When Accuracy is Not Enough: Why Error Analysis is Necessary for Radiology AI Evaluation
Rohit Reddy
Evaluation of AI models for radiology has gotten a lot more complex, but it’s still very dependent on aggregate performance metrics. AUC, sensitivity, specificity, and calibration dominate the literature. While these metrics are necessary and statistically meaningful, they are not sufficient for determining clinical readiness.
Radiology is Not Practiced in Aggregate
Clinical risk is rarely about mean performance; it is more about edge cases, where diagnostic errors carry disproportionate clinical consequences. Consider rare pathologies, ambiguous presentations, postsurgical anatomy, device-related complexity, and distributional shifts across patient populations and imaging platforms. Large imaging datasets skew toward more common pathologies, so these edge cases are often exactly where models are least prepared. A model that performs well on average may still have systematic weaknesses in clinically sensitive scenarios. Aggregate metrics alone are not designed to catch them.
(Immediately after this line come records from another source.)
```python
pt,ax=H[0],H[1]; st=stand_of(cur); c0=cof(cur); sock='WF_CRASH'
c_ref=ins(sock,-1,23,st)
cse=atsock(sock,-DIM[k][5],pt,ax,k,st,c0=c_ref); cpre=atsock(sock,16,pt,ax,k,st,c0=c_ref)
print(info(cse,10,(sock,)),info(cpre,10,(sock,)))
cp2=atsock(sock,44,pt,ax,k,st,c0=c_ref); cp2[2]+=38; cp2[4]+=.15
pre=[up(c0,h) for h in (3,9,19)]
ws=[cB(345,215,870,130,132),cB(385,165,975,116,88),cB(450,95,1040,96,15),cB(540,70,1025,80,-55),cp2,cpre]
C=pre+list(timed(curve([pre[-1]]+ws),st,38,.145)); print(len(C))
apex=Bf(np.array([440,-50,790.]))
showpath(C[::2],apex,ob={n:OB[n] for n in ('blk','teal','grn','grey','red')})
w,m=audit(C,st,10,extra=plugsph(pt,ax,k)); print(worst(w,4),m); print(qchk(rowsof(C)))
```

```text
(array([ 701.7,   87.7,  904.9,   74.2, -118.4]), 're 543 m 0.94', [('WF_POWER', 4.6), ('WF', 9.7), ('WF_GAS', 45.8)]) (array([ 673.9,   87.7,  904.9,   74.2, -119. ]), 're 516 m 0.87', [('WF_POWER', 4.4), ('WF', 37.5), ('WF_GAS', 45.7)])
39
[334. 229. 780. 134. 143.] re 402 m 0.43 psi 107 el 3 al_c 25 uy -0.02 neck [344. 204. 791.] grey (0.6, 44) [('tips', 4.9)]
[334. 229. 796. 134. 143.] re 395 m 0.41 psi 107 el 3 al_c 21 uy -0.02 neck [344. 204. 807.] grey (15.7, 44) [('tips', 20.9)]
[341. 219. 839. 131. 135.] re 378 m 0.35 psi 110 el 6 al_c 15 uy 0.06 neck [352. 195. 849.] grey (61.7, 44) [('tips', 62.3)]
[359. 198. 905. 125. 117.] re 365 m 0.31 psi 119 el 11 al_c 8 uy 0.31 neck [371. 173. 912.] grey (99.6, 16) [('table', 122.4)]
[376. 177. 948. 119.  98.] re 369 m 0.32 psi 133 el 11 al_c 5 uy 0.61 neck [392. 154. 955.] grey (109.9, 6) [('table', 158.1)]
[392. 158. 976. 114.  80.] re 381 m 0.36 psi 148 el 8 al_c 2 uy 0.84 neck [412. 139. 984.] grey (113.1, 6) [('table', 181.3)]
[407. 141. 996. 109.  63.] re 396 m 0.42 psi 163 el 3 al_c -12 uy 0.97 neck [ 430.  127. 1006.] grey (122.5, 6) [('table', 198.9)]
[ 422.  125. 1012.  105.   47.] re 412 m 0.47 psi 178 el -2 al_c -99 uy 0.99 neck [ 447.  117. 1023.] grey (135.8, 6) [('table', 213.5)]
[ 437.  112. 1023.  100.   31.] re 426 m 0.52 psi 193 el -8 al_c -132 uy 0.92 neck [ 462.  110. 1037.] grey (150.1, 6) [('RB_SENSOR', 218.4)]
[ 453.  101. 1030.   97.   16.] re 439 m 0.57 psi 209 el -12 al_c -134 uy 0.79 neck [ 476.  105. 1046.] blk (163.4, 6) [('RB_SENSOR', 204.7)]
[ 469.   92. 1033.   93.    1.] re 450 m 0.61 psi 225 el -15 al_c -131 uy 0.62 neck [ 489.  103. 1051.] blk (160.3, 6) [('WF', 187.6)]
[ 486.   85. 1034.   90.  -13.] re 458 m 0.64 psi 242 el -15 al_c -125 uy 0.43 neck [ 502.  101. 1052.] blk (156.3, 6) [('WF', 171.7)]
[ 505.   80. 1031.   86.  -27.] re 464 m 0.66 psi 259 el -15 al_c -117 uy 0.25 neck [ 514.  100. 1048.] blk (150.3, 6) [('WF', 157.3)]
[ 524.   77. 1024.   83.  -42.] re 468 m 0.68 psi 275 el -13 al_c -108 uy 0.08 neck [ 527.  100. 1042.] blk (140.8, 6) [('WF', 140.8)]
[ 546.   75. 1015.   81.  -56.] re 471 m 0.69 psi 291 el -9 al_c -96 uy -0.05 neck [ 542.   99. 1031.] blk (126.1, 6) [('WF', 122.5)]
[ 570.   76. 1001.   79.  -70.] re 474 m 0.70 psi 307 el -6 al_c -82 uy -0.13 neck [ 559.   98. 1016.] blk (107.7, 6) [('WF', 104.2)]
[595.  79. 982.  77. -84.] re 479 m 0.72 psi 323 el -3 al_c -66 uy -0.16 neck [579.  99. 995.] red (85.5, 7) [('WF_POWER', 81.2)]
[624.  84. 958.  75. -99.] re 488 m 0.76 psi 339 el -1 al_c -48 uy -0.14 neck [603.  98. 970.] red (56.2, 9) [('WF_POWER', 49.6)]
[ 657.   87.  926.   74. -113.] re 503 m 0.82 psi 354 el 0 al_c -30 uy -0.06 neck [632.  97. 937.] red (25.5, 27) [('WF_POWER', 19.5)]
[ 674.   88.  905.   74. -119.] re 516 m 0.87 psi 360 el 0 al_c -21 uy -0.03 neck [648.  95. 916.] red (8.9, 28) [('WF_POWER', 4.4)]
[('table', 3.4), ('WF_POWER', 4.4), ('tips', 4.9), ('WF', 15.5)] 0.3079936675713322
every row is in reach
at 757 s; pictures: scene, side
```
The Limits of Aggregate Metrics
An AUC of 0.96 for detecting pneumothorax, pneumonia, or pulmonary edema sounds good, but that number doesn’t tell you whether the model systematically underperforms in supine trauma patients, struggles with portable radiographs, or overcalls pathology when there’s an indwelling device in the field. It also doesn’t tell you whether performance degrades in low prevalence conditions or underrepresented demographic groups. Aggregate metrics collapse heterogeneous failure modes into a single summary statistic. In doing so, they mask patterns that matter clinically.
Cross institutional variability adds another layer. Differences in scanner hardware, acquisition protocols, patient demographics, and disease prevalence can introduce distribution shifts that quietly erode performance. Without explicit stress testing across these conditions, claims of generalizability don’t hold up.
Radiologists understand the importance of failure modes intuitively. How a system fails matters as much as how often it fails. A sporadic, random false positive is fundamentally different from a reproducible failure in a specific clinical context. One is manageable within workflow. The other introduces a systematic avenue for harm.
“Wrong for the Right Reasons” and “Right for the Wrong Reasons”
Two categories of model behavior are worth calling out here.
First, there are cases where a model is technically wrong but clinically understandable. For example, take a chest radiograph with borderline interstitial markings, low lung volumes, and motion artifact. The ground truth is negative for edema, but the model output is mild pulmonary edema. That’s not algorithmic incompetence. That’s diagnostic ambiguity. Even human readers could reasonably disagree on such a study.
Second, there are cases where a model gets the right answer for the wrong reason. A pneumothorax is correctly identified, but saliency mapping shows the model is attending to adjacent rib margins or device artifacts rather than the pleural line itself. That’s a spurious correlation baked into the training data. The output is correct, but the reasoning is fragile and probably won’t generalize.
Traditional performance metrics treat both scenarios identically. Structured error analysis doesn’t.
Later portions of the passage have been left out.